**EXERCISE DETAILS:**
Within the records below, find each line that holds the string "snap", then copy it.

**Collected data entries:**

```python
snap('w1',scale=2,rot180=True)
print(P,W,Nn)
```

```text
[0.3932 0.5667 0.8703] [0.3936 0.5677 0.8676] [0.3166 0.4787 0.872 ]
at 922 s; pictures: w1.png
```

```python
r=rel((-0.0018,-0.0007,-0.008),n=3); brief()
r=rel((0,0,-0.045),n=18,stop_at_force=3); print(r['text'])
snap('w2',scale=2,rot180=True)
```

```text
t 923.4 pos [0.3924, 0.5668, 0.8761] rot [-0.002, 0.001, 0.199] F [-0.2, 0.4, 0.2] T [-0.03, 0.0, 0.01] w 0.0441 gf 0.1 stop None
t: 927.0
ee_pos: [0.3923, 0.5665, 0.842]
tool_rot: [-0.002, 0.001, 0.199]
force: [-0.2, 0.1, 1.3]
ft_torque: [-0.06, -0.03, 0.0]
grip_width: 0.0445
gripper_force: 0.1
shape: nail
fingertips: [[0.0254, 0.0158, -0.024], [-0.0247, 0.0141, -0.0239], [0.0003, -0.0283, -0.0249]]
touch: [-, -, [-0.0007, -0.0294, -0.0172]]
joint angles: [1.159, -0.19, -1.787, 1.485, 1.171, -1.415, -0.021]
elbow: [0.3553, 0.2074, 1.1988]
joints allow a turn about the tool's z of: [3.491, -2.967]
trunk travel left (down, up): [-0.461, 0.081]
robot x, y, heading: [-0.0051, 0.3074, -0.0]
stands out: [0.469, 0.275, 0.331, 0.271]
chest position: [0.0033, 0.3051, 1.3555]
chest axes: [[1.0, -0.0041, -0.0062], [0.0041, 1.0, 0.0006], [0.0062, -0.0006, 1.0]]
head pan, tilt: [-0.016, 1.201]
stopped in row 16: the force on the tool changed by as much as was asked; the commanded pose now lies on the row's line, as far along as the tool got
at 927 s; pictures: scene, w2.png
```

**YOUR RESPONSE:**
snap('w1',scale=2,rot180=True)
snap('w2',scale=2,rot180=True)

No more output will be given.